A misoginia e’ recorrente em nossa sociedade, esta’ tão arraigada em nossa cultura que faz parte de comportamentos sociais e familiares sem nenhum questionamento. São aceitos no “piloto automático”, numa forma de torpor ou inercia.

Com mais de trinta anos de experiência como psicoterapeuta, não me faltariam exemplos de como comportamentos misóginos são praticados diariamente, fazendo parte de queixas corriqueiras, principalmente entre casais. No entanto, um fato supostamente banal me tirou do “piloto automático”. Neste caso, só tomei consciência do abuso após a indignação de outra mulher, com a qual fui solidaria, e ‘a qual agradeço por ter me despertado a prestar atenção neste detalhe, nem tão bobo, nem tão raro.

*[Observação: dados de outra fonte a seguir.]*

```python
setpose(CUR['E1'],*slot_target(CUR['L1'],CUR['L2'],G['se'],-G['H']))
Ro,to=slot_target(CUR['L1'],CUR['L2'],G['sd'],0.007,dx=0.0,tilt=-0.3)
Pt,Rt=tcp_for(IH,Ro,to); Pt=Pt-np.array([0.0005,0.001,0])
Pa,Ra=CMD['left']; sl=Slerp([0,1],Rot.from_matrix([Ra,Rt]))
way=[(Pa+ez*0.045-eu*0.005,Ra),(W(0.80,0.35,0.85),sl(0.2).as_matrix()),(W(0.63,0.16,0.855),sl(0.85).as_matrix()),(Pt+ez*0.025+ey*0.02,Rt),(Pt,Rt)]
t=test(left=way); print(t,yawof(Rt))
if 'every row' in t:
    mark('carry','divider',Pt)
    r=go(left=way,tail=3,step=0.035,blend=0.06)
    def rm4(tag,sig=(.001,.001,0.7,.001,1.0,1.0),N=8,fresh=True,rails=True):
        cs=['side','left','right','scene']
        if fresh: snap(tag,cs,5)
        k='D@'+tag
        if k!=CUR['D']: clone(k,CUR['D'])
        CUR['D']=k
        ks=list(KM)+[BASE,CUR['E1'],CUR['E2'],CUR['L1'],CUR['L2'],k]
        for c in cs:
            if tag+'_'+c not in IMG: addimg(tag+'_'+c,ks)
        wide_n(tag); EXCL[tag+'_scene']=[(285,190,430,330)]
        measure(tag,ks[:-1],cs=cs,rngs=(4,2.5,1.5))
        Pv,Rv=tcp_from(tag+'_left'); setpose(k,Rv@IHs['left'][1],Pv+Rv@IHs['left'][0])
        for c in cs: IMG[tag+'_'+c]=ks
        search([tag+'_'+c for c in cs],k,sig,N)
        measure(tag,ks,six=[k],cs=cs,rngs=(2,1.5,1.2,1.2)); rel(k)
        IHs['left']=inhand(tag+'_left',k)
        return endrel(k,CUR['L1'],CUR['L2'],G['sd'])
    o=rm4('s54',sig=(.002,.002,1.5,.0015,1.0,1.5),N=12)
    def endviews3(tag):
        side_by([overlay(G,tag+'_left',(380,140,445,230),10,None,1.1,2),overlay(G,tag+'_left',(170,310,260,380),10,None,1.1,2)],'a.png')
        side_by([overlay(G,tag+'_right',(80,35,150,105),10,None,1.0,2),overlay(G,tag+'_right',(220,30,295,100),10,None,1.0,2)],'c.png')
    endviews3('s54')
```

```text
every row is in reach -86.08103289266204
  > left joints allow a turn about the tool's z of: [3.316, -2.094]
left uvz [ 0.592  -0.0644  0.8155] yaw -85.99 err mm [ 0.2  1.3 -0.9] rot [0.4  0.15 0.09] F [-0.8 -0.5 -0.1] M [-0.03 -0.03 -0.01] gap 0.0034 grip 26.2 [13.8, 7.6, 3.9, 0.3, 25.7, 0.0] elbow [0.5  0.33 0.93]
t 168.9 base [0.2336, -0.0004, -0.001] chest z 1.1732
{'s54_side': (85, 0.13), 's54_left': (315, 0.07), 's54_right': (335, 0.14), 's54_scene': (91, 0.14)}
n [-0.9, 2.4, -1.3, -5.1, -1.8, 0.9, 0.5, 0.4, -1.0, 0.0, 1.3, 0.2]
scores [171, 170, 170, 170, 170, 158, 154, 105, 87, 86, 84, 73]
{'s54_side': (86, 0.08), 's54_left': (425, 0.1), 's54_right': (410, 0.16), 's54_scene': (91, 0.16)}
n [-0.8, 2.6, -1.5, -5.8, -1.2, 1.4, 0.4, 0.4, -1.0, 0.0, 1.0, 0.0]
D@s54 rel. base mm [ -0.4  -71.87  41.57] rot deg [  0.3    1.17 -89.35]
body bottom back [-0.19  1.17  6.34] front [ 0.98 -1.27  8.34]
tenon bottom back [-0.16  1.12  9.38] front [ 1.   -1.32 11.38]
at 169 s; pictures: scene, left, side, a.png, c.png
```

O mais assustador da misoginia está no fato de que nós, mulheres, muitas vezes compartilhamos a permanência deste status quo, cobrando que outras mulheres se adaptem a seus homens, sacrificando parte ou até mesmo todos os seus direitos pelo bem estar do outro.

Vamos ao fato: A situação se dá numa prestigiada academia de ginastica, onde várias tevês estão sempre ligadas, geralmente em canais esportivos. As mulheres eram a maioria na sala, e minha “vizinha” pede ao estagiário para mudar de canal, já que todas as tevês estavam no futebol, e ninguém parecia estar assistindo. O estagiário, ao invés de simplesmente atender ao pedido da cliente, espera que um único homem inicie seus exercícios no aparelho ao lado, e pergunta a ele se ele estava assistindo ao canal, como este diz que sim, o estagiário diz que não poderia mudar de canal porque o cliente, um homem no caso, não queria que mudasse.

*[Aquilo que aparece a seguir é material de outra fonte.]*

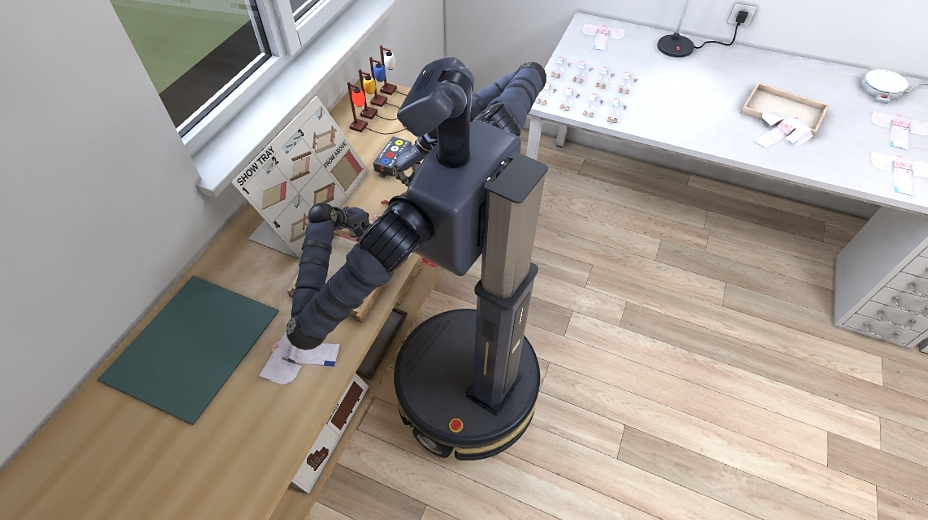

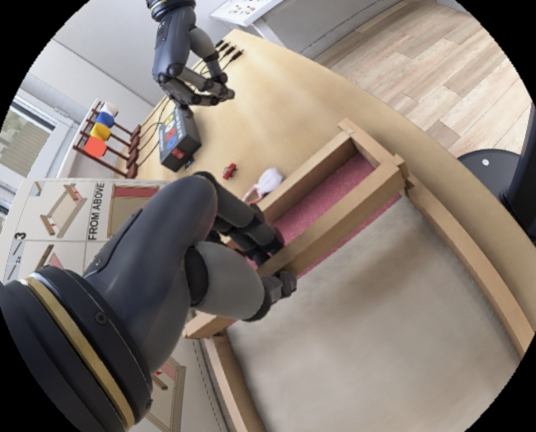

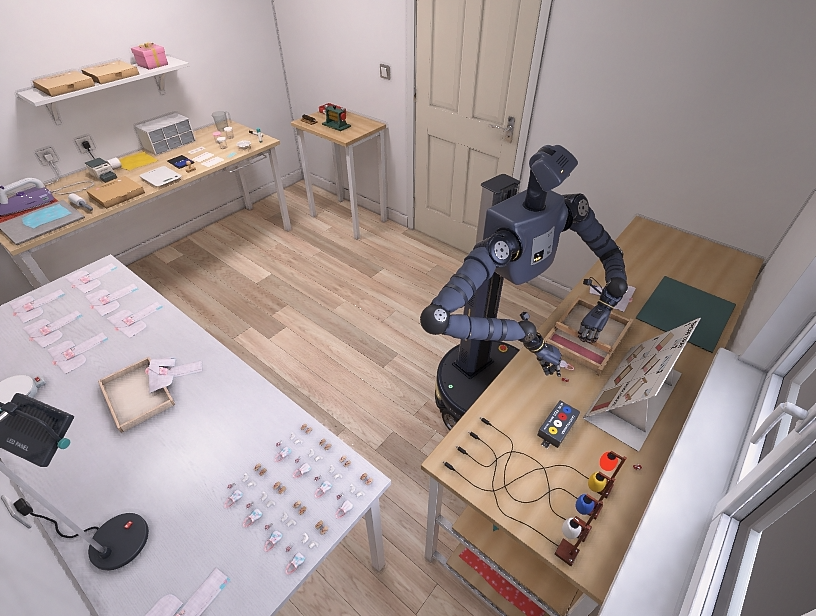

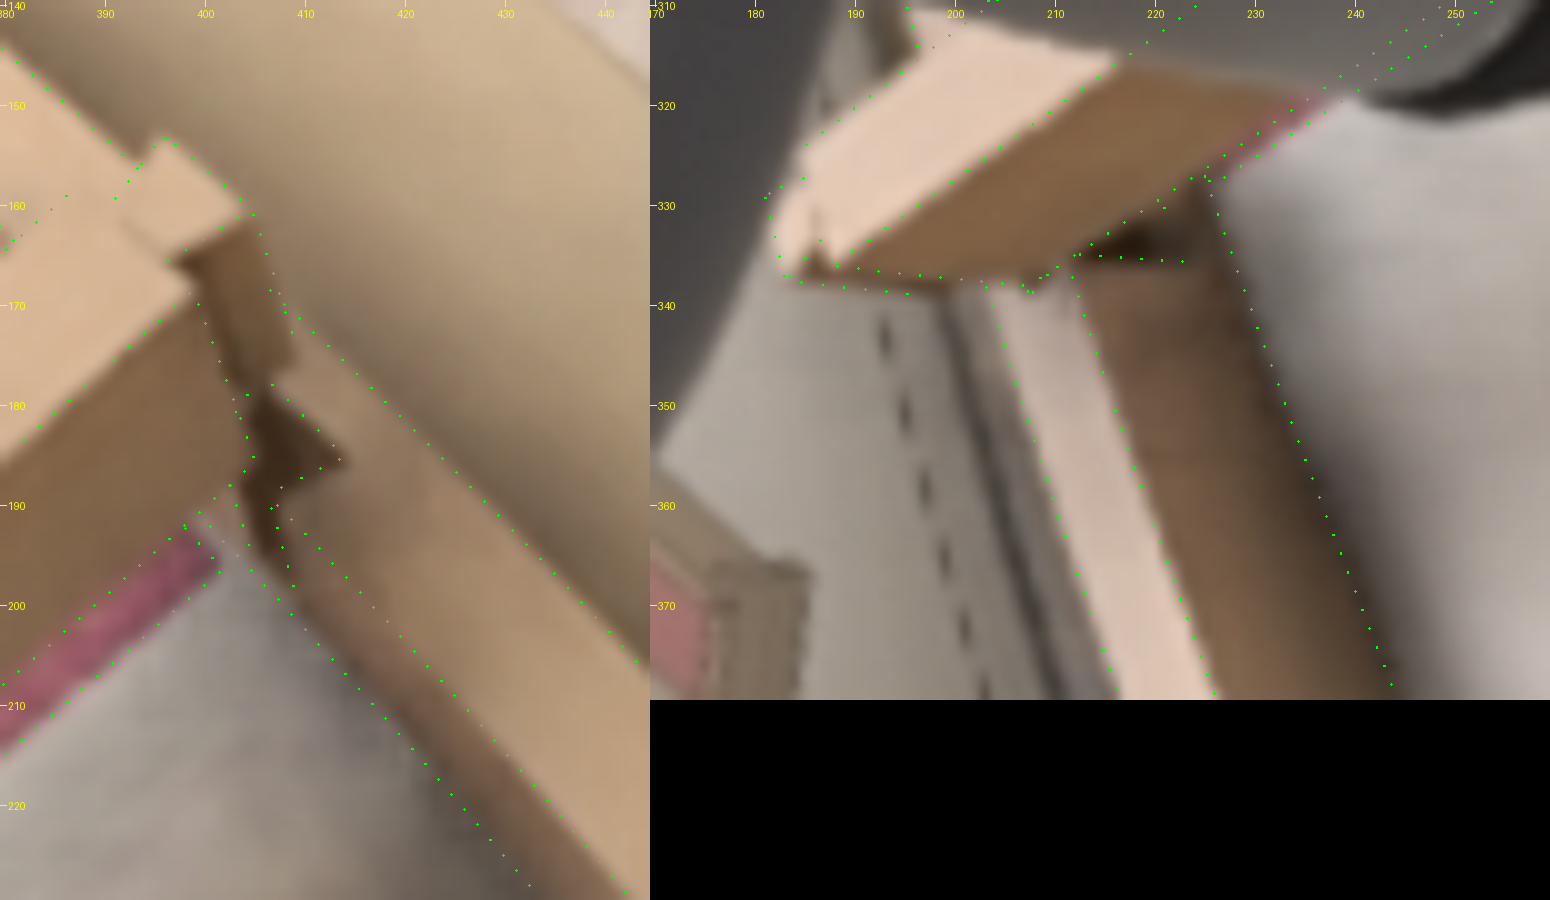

Eu, que não estava nem um pouco interessada em qualquer programa de televisão, passei a me interessar pelo comportamento de minha vizinha de equipamento, que se revoltou, dizendo que ao invés de perguntar a todos os clientes o que queriam assistir, o rapaz esperou que um homem estivesse presente, perguntando a este se poderia mudar de canal, ignorando a grande maioria de clientes mulheres que ali estava, e nem se dignou a perguntar se alguma de nós estava satisfeita com a programação escolhida.

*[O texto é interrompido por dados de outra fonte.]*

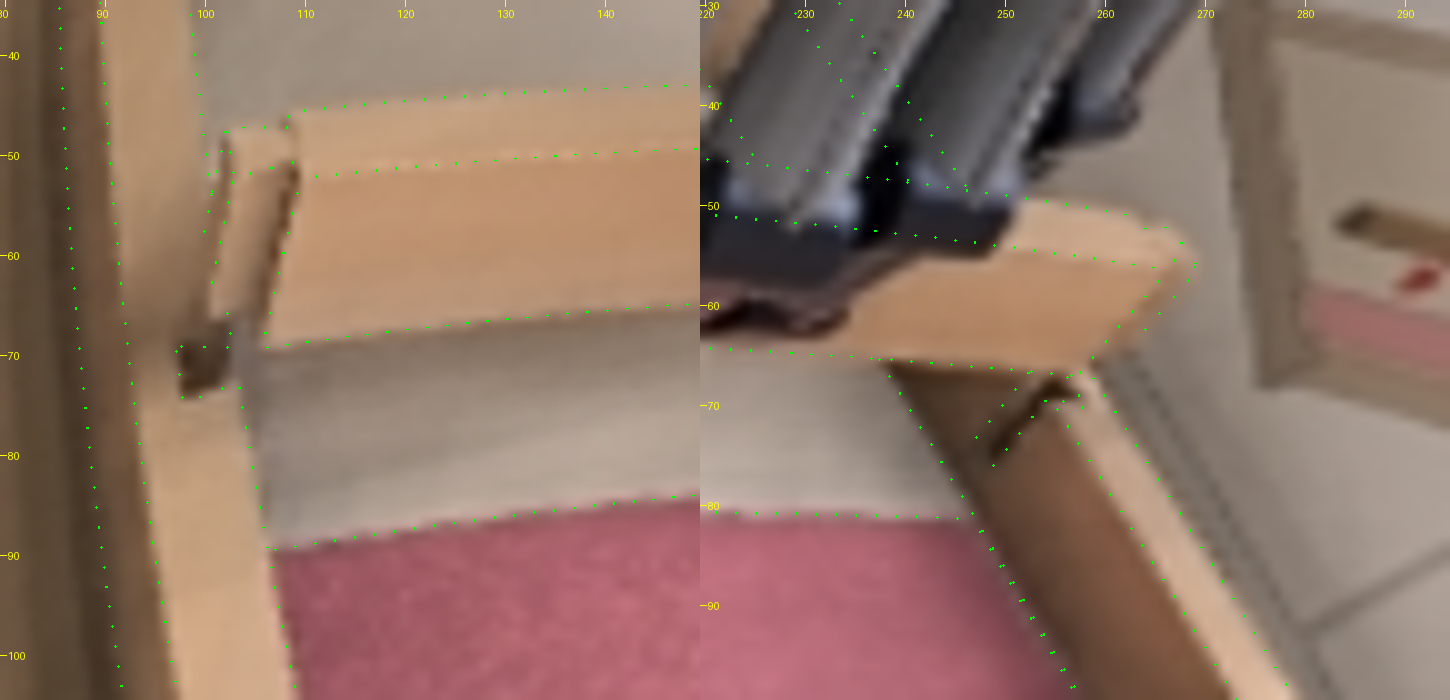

Minha colega voltou a reclamar, descrevendo a atitude do rapaz como inadequada e discriminatória. Mais uma vez, o rapaz, ao invés de se desculpar pela, no mínimo, indelicadeza, procura seu superior, dizendo que a mulher estava “criando caso” por causa do canal de televisão, logo a situação vira piada entre o estagiário, seu supervisor e o cliente homem, num claro desrespeito que obviamente já sucedeu a qualquer mulher que reivindica um direito: ser tratada de “histérica”, criadora de caso, ou mesmo “maluca”.

Quando finalmente a situação se resolve, após a intervenção de minha colega e da minha própria, já haviam se passado quase trinta minutos, tempo suficiente para nosso exercício acabar e nos verem fora dali, as criadoras de caso...

Quantas mulheres se identificam com esta situação, de estarem assistindo algum programa de televisão, e assim que marido e filhos chegam, assumem o controle remoto, mudando de canal, sem nem perguntar se pode?

Quantas mulheres são interrompidas em suas falas, por homens que simplesmente as “atropelam”, independentemente delas terem um cargo equivalente ou superior ao deles?

Quantos homens já interpelaram mulheres dizendo que elas deveriam sorrir mais? Eu, pelo menos, estou farta disso, de acharem que devo sorrir em situações inadequadas, onde estou concentrada, criando ou trabalhando, ou mesmo quando somos apresentados a alguém.

Mulheres não são bonecas, como se tenta criar no filme “The Stepford Wives” ou “Mulheres Perfeitas”, em português, embora a sociedade há milênios tentar transformar-nos em seres pacíficos e objetificados.

Todo o assédio e desrespeito pelos quais as mulheres sofrem todos os dias estão no “piloto automático”, não só para nós, como para os homens ao nosso redor.

O controle remoto e’ apenas uma pontinha do iceberg.